Rescuers search for over 20 girls from Texas camp as flooding death toll rises to 32

At least 32 people, including 14 children, are dead following torrential rains and flooding in Texas, Kerr County Sheriff Larry Leitha said at a Saturday news conference.
Leitha said that the sheriff's office is trying to figure out who some of the dead people are. Officials are still working to locate the 27 people still missing from Camp Mystic, he added.
The private Christian summer camp is nestled near the Guadalupe River, which surged suddenly on Friday amid relentless rainfall. Officials indicated earlier that everyone at the other 18 or so sites along the river has been found.
On Saturday afternoon, officials indicated that search operations will keep going until everyone who is missing is discovered.
Several girls who are reported missing were in the low-lying cabins on the “Flats,” where junior and intermediate campers live, less than 500 feet from the river bank. Senior campers stay in the nine cabins farther from the river, in a section of the camp called “Senior Hill.”
About 750 girls were attending the camp this week, Lt. Gov. Dan Patrick of Texas said at a news conference Friday.

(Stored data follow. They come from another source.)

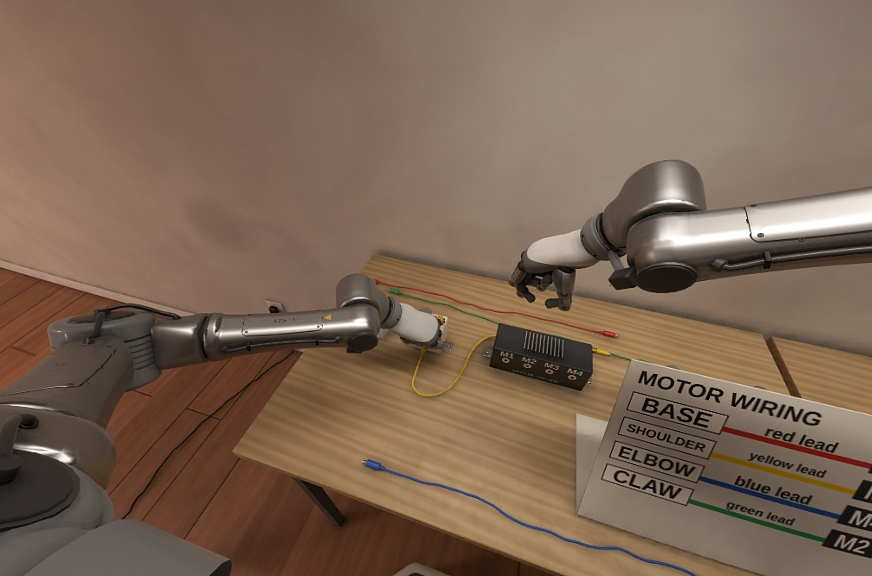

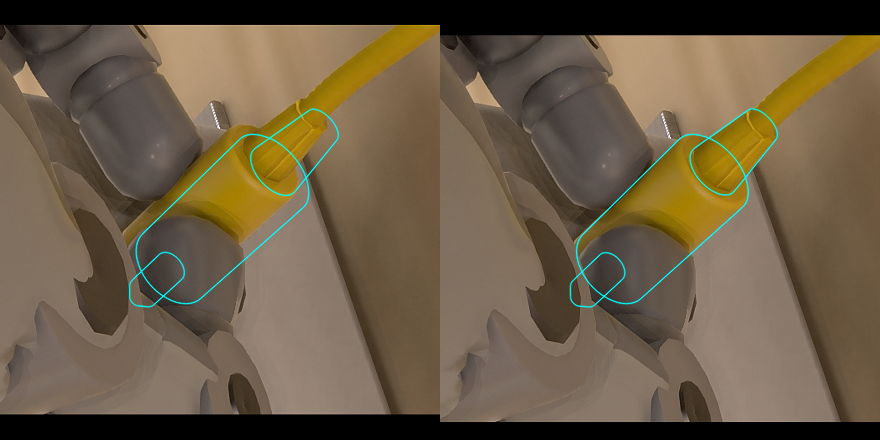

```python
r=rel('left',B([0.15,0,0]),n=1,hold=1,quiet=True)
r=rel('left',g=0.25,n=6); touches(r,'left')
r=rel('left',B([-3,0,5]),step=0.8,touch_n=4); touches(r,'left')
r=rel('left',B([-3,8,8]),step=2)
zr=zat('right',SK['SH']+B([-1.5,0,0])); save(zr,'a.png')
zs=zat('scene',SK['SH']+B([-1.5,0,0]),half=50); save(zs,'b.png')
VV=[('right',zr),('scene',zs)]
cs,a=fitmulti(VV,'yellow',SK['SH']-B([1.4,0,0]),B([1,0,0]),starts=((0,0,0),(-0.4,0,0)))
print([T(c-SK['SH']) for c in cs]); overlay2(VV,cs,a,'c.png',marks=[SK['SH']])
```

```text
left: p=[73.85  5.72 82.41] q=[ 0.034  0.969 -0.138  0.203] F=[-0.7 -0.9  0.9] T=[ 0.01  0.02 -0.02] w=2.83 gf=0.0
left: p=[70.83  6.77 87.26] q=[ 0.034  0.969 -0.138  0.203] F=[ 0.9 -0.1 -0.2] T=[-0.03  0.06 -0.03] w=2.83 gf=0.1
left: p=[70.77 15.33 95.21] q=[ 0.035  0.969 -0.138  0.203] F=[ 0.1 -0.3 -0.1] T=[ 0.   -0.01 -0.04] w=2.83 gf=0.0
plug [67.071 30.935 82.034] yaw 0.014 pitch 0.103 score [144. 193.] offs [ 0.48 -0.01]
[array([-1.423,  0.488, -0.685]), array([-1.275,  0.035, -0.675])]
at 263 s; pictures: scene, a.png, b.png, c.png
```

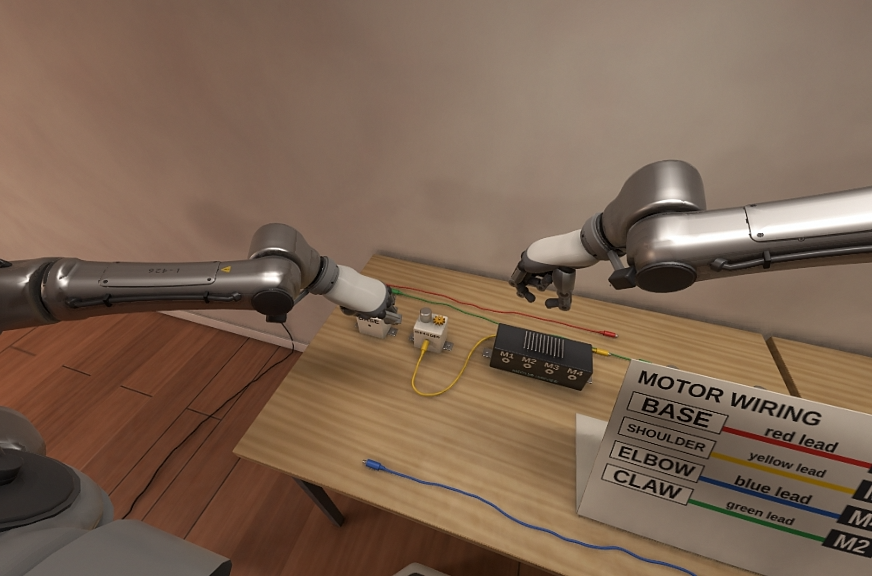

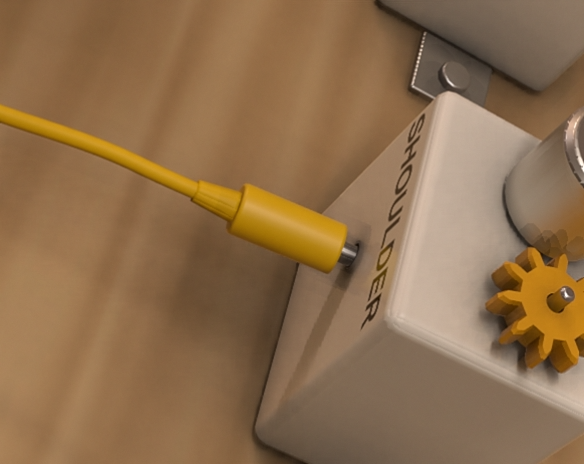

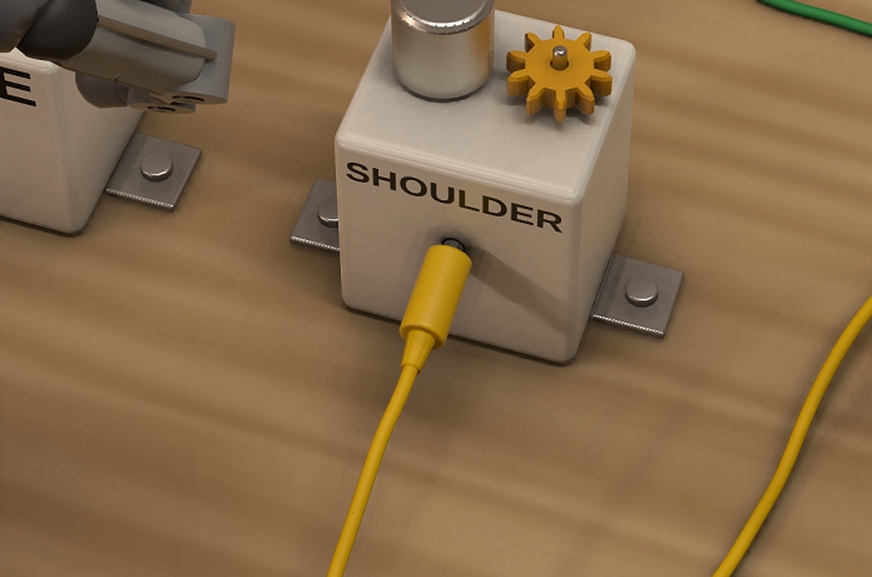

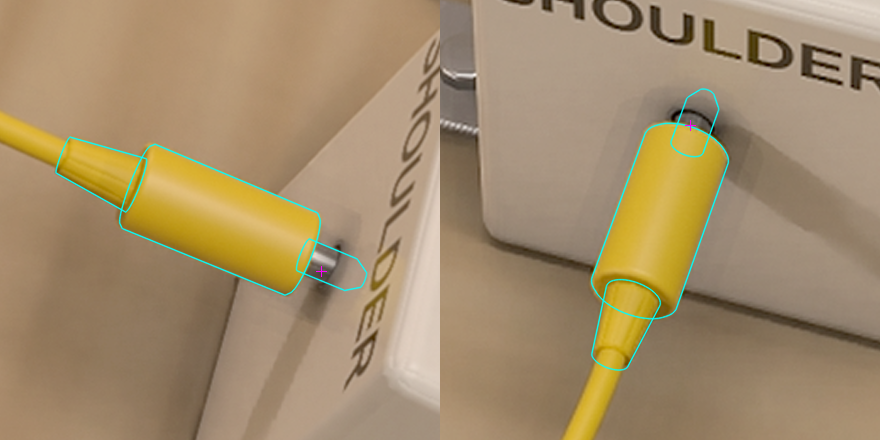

Camp Mystic has been run by the same family over generations since the 1930s, and some of its buildings have been standing since the 1920s. The camp brochure says that the cottages are made of local stone.
About five miles downstream where the two forks of the river converge, the water rose to at least 29 feet on Friday morning, the second-greatest height on record and the highest since the deadly 1987 flood. Ten feet is the start of the flood stage.